Attentato Maurizio Belpietro
La Repubblica, 13 ott 2010

Nemmeno otto giorni dopo il presunto fallito attentato a Maurizio Belpietro, il raddoppio della scorta è stato ritirato. E Alessandro M., l'agente che aveva esploso tre colpi nelle scale raccontando di essere scampato per miracolo alla morte che un fantomatico attentatore voleva infliggergli, dopo anni di onorata carriera alle dipendenze del direttore di Libero è stato sostituito. Del resto, i suoi stessi colleghi non sembravano avere mai creduto alla reale dinamica della vicenda, con buona pace dei commentatori in rete che aprivano ufficialmente la caccia ai complottisti.

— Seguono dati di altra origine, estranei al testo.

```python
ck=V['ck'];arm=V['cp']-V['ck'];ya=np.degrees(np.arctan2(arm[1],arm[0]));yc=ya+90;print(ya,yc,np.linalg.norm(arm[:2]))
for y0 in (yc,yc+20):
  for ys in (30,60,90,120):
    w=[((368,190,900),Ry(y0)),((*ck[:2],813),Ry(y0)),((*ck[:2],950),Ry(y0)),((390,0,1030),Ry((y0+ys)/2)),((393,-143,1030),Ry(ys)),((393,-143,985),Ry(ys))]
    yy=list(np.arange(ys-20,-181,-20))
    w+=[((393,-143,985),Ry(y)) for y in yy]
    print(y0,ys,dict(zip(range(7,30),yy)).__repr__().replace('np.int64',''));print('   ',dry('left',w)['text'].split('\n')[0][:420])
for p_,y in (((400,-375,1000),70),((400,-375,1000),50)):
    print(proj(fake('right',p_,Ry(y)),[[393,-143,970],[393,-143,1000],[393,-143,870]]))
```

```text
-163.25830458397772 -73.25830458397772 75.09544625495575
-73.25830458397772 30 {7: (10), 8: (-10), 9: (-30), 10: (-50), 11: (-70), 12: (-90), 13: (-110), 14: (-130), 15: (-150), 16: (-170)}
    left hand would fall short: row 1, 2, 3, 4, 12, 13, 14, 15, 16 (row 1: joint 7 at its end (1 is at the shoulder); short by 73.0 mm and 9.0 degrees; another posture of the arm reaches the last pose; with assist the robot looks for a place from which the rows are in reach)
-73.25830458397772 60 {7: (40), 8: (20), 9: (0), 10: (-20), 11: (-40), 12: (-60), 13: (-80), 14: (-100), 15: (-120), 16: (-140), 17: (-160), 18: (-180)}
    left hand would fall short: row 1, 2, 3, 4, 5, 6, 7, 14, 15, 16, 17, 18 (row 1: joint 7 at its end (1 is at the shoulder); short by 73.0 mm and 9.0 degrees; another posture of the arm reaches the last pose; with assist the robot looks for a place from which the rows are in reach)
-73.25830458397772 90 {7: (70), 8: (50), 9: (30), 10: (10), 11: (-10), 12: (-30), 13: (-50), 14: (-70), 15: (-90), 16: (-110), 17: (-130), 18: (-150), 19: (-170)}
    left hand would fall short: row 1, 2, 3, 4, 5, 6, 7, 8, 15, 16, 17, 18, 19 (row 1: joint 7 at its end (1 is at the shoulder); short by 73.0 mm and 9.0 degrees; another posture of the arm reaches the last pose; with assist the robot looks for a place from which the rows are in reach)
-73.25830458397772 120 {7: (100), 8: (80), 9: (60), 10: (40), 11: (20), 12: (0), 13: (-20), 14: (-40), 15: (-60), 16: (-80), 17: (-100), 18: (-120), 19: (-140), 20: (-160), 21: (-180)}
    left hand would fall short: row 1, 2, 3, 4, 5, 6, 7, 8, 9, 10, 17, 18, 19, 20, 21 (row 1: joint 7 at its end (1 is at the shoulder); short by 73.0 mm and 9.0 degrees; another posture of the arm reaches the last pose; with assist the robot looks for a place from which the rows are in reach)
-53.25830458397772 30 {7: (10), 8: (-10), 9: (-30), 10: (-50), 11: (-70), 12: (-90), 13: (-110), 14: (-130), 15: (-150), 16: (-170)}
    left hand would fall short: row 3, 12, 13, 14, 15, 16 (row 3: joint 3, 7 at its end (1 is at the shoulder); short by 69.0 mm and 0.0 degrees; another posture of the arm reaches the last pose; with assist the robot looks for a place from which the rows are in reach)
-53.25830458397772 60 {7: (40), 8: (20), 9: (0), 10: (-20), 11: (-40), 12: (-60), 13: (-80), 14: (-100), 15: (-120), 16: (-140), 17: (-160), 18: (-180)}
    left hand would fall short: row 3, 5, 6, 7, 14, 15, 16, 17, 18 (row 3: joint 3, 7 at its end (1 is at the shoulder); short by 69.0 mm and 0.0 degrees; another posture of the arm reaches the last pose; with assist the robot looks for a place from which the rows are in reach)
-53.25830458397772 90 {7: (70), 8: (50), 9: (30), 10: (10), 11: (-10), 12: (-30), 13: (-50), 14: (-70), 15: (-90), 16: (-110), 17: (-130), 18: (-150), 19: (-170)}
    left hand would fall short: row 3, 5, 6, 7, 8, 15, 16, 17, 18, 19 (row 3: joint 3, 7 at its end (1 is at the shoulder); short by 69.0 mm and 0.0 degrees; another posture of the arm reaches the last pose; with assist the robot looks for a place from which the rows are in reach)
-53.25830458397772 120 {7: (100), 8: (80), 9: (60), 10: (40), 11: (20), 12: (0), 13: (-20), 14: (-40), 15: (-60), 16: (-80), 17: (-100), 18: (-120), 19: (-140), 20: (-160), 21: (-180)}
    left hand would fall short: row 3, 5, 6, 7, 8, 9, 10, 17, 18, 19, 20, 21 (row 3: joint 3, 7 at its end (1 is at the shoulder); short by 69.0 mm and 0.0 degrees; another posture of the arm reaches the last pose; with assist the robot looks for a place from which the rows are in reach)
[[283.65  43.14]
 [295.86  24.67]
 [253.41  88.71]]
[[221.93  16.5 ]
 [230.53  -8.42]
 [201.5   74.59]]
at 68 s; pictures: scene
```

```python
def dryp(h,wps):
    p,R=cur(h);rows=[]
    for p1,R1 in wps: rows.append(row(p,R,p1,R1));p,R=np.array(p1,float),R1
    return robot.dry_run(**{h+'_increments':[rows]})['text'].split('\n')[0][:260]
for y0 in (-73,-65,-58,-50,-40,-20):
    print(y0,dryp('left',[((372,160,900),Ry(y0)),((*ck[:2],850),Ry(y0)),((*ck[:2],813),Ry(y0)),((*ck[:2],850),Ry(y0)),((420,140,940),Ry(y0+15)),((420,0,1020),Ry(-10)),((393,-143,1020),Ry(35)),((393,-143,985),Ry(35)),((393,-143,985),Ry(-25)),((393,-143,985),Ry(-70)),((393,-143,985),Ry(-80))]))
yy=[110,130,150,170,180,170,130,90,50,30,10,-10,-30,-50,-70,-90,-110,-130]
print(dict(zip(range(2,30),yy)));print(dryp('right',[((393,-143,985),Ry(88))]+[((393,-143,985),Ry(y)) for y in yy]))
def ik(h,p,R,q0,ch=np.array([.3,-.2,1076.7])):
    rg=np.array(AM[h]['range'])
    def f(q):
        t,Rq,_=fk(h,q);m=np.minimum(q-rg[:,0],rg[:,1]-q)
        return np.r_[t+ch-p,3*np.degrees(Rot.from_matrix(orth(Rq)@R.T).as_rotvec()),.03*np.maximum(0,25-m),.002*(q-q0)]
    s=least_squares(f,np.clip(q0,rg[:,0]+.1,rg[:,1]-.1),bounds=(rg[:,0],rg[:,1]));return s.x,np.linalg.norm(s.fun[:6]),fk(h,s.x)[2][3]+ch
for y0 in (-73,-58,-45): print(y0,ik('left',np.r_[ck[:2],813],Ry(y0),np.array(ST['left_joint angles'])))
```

Insomma, un epilogo molto diverso dalla promozione che l'agente si era guadagnato quindici anni prima, in seguito ad un episodio del tutto analogo al quale il giudice D'Ambrosio, beneficiario della scorta, tuttora dichiara di non avere mai creduto.

Intanto, però, Belpietro ha avuto modo di martirizzarsi in diretta tv davanti a milioni di italiani, ergendosi ad anti-Saviano, mentre questi timidi trafiletti che si avvicendano sulle ultime pagine dei quotidiani vengono letti da una sparuta minoranza di cavillosi cittadini ossessionati dal pelo nell'uovo.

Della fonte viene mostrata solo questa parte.